これ僕.com:行動分析学マニアがおくる行動戦略

意図と行動のギャップから生じる「不自由さ」への挑戦。果たして僕たちに自由はあるのか?

ウケるWebサービスの企画を”探索”するには

某「*.in」なサービスが大量生産されているのを見て、良し悪しはともかく、すげーバイタリティだなぁと思う一方で、ふと大学院時代に学んだことを思い出していた。これって、探索アルゴリズムでいうところのランダム探索なんじゃなかろうか。

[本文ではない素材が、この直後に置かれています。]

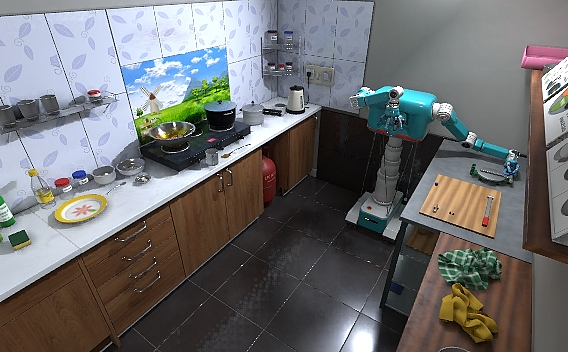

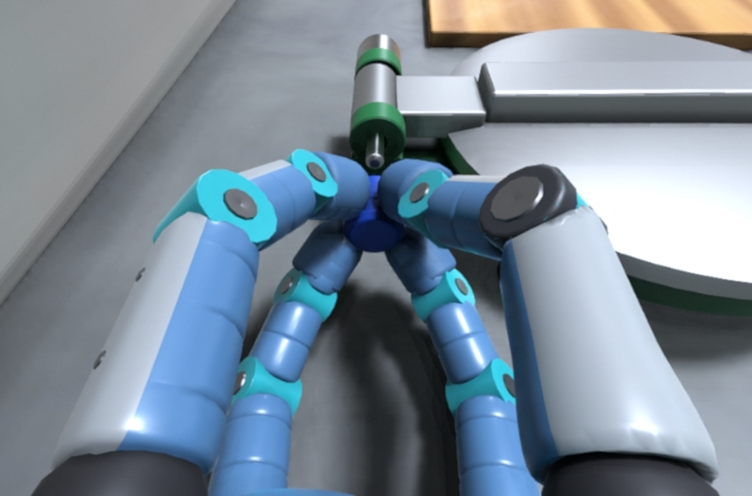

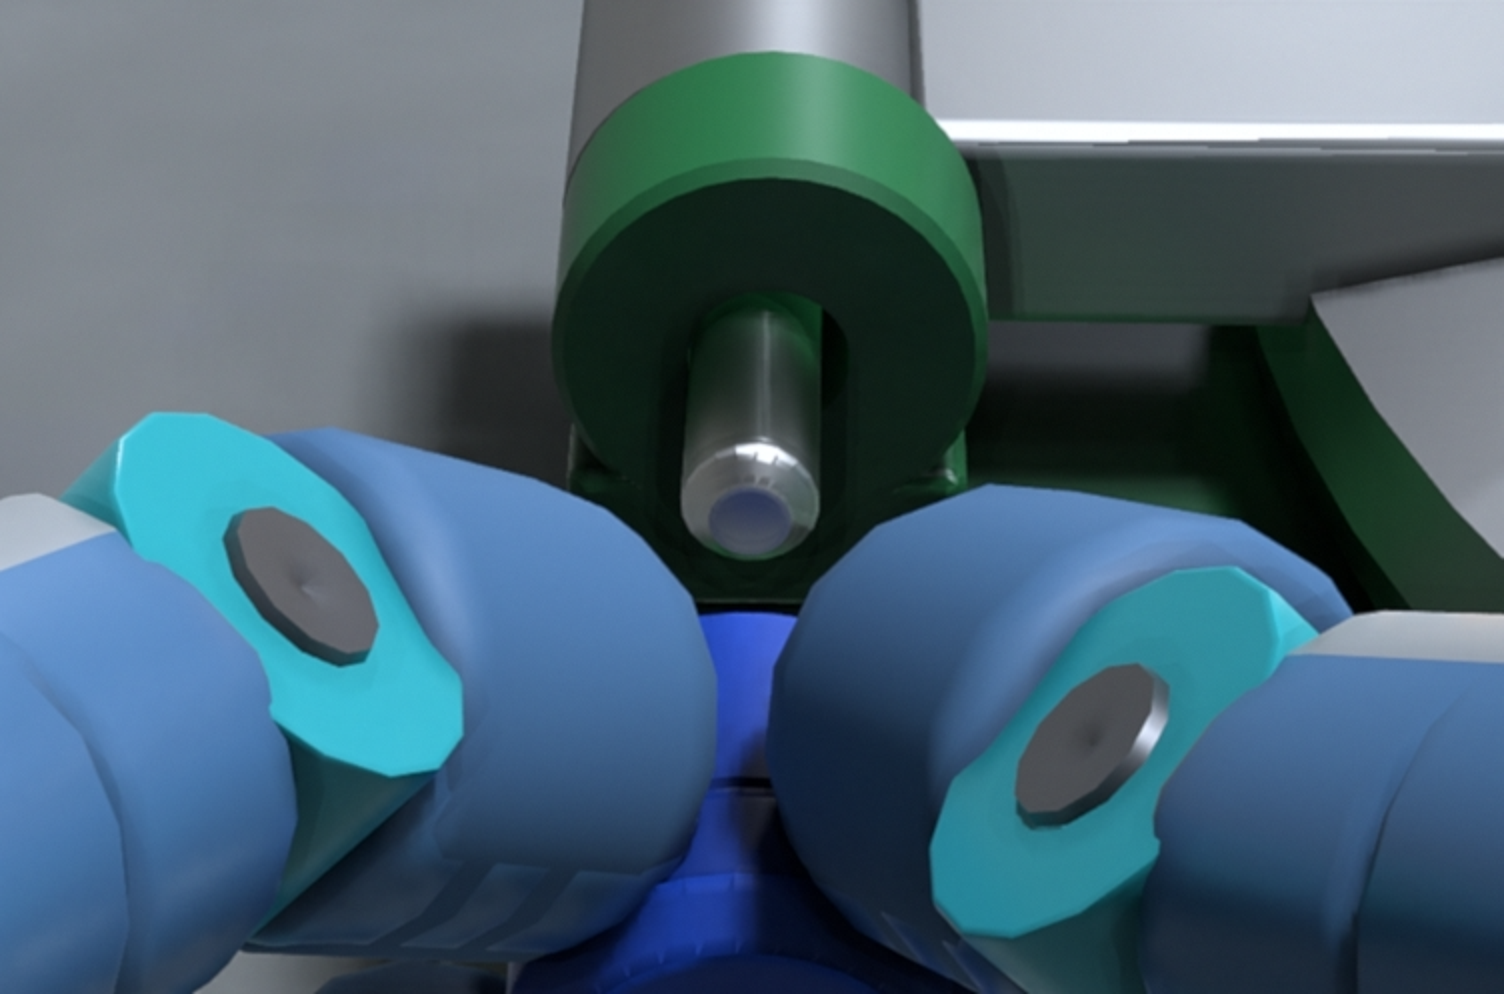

ランダム探索というのは、例えば、f(x, y, z)という式があって、学習データに対して最適になるx, y, zを探すために、次から次にランダム値を当てはめていくという。まぁ、ランダムなんで時間をかければ何時かは最適解に近いところに行き着く可能性はあるんだろうけど、当然、効率は非常に悪い。許容できる時間内に最適解が見つかることはあまりないのかな。これと反対に位置するのが、最適解を確実に見つけるためのロジック(アルゴリズム)を考えて、あとはマシンパワーに頼って計算するというもの。ロジックが間違っていなければ、時間さえかければ、何時かは解にたどり着く。ただ、問題によっては計算時間が天文学的数字になったりするわけだ(将棋とか)。
んで、色々工夫された手法があるのだけど、私が学んだのは遺伝的アルゴリズム(GA)というもの。以下のようなステップで探索を行う。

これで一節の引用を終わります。